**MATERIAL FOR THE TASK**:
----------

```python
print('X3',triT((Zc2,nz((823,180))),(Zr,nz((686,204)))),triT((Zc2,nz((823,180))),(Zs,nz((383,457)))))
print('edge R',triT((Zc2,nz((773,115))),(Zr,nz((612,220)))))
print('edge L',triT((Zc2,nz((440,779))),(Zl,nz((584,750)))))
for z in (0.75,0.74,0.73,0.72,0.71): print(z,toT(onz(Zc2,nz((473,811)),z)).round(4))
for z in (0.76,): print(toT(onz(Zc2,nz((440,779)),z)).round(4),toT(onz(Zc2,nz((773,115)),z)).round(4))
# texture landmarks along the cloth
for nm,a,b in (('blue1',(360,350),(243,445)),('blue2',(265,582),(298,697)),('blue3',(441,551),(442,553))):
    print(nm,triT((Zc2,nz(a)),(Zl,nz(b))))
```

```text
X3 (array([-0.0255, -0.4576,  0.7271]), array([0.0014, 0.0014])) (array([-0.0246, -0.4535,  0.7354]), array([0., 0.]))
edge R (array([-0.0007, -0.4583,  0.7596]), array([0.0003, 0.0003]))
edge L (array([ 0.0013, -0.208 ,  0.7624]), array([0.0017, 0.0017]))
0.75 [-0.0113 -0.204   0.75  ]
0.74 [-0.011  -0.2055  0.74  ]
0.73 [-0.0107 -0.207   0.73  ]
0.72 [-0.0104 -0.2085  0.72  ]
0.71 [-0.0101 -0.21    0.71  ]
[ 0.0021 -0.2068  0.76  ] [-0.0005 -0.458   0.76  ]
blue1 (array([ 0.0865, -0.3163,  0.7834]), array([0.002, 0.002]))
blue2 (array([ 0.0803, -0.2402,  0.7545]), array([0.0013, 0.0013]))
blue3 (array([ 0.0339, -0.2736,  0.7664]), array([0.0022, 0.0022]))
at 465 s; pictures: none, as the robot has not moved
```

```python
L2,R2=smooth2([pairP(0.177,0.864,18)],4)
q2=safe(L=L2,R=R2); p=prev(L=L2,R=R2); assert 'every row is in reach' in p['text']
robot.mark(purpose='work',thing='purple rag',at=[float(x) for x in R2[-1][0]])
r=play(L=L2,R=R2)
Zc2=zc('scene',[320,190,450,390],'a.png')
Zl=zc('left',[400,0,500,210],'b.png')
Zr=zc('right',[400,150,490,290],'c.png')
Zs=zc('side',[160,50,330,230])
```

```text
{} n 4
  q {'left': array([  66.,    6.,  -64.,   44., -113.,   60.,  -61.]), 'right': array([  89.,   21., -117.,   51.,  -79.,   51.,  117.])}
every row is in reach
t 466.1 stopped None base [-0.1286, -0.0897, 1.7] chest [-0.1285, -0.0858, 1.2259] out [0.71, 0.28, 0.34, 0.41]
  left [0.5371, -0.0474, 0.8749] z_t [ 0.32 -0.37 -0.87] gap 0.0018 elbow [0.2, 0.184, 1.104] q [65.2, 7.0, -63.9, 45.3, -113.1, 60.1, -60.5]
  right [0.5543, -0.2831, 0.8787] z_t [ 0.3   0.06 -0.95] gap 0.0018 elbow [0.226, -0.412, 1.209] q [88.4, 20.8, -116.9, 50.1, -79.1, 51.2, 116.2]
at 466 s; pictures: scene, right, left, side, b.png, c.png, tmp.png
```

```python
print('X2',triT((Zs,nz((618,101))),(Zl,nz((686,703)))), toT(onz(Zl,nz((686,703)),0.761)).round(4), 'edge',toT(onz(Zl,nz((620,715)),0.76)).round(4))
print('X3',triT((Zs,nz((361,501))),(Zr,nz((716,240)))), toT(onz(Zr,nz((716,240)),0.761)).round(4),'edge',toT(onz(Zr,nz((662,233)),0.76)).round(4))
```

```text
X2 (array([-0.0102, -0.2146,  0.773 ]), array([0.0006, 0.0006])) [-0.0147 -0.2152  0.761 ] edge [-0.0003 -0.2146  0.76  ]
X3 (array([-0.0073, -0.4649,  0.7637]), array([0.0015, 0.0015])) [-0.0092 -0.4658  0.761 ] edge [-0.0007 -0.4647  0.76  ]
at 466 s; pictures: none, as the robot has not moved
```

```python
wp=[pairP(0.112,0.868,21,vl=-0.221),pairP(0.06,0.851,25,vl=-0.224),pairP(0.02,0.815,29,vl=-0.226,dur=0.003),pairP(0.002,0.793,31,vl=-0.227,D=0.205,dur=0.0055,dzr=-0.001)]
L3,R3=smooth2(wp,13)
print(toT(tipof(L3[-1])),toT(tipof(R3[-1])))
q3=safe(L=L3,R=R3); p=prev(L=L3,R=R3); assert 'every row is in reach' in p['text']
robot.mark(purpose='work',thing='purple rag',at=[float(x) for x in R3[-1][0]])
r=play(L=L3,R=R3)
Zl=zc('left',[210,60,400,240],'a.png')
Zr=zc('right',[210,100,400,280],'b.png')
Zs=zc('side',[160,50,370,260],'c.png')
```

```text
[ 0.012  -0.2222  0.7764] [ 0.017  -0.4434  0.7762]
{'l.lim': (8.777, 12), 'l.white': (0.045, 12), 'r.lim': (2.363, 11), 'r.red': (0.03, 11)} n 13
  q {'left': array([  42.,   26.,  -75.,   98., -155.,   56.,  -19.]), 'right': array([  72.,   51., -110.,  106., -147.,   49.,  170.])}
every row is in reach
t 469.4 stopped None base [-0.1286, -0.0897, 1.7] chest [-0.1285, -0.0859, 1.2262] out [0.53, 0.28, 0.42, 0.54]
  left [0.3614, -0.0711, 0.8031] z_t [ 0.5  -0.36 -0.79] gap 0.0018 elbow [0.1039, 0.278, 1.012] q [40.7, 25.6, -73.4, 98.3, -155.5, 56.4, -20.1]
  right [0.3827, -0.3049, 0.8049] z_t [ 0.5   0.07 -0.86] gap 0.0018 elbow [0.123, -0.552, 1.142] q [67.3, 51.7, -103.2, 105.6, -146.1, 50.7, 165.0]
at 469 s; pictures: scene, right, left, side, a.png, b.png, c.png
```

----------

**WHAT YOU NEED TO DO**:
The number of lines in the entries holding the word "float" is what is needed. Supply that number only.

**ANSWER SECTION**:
2